37.
Ari entra sous le grand porche de la Sorbonne, au milieu des larges colonnes de pierre. Dans la magnifique cour d’honneur, il croisa quelques étudiants, assis à même le sol, le long des murs ou au pied des statues de Victor Hugo et de Pasteur, puis il passa par la galerie Robert de Sorbon pour rejoindre le département des lettres.
Avant de quitter Levallois, Ari avait joint par téléphone le professeur Bouchain, qui enseignait les formes anciennes du français à Paris-IV, et qui avait accepté de le recevoir le jour même. Ce n’était pas la première fois que l’analyste faisait appel à ce vieux professeur de fac, un érudit dont la maîtrise des diverses variantes du vieux français et de ses dialectes n’avait d’égale que sa modestie et sa disponibilité. Il faisait partie des nombreux contacts qu’Ari entretenait dans les milieux universitaires, parce que ses recherches nécessitaient souvent l’aide de spécialistes de cet acabit.
— Je ne vais pas vous embêter longtemps, professeur. J’ai deux textes très courts, écrits en picard du Moyen Âge, à faire traduire. Vous êtes sans doute mieux à même que moi d’y comprendre quelque chose.
Le vieil homme, assis derrière son bureau en désordre, hocha la tête.
— Je ne suis pas familier avec le picard, Ari, mais je peux jeter un coup d’œil, si vous voulez. C’est une langue qui n’est pas si éloignée que ça du vieux français. Montrez-moi votre texte. Au pire, je vous adresserai à l’un de mes collègues de l’université Jules-Verne, à Amiens.
Ari aplatit la photocopie de Paul Cazo sur le bureau du professeur Bouchain.
— Diable ! Cela ressemble fort à une page du carnet de Villard ! lâcha le vieil homme en approchant son nez de la feuille.
Ari marqua son étonnement. Ces carnets étaient plus célèbres qu’il ne l’avait soupçonné.

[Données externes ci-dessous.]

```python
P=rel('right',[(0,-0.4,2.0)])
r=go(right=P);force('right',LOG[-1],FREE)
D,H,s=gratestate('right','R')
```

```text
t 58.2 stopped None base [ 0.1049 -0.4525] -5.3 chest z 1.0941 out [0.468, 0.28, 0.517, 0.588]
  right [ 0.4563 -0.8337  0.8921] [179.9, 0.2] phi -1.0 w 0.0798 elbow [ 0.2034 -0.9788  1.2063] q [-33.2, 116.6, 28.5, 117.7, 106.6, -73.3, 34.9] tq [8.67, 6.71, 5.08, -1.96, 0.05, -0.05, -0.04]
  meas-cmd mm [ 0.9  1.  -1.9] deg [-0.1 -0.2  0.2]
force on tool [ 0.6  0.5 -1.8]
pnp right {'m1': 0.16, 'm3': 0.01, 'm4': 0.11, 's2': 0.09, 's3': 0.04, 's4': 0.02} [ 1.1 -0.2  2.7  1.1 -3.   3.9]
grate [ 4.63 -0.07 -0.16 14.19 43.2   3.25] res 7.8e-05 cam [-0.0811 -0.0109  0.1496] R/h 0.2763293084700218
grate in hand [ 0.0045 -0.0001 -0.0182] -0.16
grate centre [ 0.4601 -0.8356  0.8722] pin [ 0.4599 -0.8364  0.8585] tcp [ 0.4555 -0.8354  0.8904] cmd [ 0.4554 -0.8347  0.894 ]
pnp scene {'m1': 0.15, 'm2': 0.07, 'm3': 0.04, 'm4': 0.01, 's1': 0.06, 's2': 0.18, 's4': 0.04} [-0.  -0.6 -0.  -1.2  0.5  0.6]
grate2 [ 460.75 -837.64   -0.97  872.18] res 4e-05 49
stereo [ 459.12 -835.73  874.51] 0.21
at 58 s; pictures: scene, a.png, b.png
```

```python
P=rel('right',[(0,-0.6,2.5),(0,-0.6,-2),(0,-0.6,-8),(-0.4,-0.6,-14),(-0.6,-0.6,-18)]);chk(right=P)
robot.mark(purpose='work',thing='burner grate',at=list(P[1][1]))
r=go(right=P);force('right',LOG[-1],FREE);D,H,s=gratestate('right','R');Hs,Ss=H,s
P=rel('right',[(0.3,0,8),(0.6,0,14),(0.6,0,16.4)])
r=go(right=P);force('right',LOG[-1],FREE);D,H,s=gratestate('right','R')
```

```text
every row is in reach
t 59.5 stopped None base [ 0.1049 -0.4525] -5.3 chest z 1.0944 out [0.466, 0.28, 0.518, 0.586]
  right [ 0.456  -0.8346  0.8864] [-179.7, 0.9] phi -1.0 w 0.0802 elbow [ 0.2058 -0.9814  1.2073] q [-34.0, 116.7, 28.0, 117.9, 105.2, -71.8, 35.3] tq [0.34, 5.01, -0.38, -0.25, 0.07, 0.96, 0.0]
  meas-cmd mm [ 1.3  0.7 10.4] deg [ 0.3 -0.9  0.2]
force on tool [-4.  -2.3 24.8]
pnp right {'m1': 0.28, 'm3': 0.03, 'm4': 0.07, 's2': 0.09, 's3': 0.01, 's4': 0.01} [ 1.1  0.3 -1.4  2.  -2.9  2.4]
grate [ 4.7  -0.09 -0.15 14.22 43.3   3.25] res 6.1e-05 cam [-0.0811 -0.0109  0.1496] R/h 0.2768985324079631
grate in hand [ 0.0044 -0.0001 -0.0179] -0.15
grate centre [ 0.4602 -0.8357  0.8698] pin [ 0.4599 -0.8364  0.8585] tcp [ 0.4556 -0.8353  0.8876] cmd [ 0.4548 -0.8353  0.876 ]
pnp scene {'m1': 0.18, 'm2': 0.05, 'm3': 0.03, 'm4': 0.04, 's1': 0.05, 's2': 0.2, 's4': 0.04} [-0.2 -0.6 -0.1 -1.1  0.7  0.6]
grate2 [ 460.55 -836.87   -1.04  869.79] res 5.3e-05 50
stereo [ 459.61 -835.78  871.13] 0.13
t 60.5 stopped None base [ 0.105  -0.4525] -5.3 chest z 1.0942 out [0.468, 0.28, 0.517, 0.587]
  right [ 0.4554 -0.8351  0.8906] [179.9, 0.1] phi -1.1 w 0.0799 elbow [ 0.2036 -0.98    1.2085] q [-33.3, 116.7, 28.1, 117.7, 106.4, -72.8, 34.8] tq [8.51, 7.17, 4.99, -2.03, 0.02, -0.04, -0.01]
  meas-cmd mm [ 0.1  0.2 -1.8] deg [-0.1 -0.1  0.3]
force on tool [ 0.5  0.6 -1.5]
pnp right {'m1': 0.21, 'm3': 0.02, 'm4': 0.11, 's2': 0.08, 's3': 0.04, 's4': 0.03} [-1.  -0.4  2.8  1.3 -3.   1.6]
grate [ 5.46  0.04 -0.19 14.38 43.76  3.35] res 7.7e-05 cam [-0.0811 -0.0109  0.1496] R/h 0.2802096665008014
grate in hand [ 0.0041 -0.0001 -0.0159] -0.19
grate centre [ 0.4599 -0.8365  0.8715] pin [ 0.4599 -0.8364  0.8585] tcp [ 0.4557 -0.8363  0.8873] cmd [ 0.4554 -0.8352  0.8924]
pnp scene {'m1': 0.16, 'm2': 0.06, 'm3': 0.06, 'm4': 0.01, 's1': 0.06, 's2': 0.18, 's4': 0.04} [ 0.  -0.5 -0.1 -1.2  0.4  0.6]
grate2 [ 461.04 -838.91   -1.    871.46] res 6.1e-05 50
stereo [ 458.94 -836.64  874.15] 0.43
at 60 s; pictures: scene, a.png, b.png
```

— Il est fort probable que cela en soit une, en effet…
— Et c’est le dessin d’un astrolabe arabe, ajouta le professeur, dont l’érudition ne cessait de surprendre Ari.
— Je le pense aussi.
— Bien. Pour les lettres, en haut, « LE RP – O VI SA », je ne peux pas vraiment vous aider, ce sont des abréviations, n’est-ce pas ?
— Oui, ou un mot codé, je ne sais pas.
— Soit, reprit le vieil homme en réajustant ses lunettes sur son nez, alors, voyons ce premier texte, là, à côté de l’illustration… « Je ui cest engien que gerbers daureillac aporta ichi li quex nos aprent le mistere de co qui est en son le ciel et en cel tens navoit nule escriture desore. »
Il marmonna quelques mots dans sa barbe.
— Hmmm. Je vois. Je vous fais une traduction littérale, n’est-ce pas ?
— Bien sûr.
— Vous voyez, l’une des difficultés pour un profane, avec le picard du Moyen Âge, c’est que la lettre « u » et la lettre « v » s’écrivent toutes les deux « u », et que le « j » s’écrit « i ». Les débutants ont souvent un peu de peine avec cela. Alors… Je me lance : J’ai vu ce… Attendez, oui, c’est bien ça. « J’ai vu cet engin que Gerbert d’Aurillac apporta ici…»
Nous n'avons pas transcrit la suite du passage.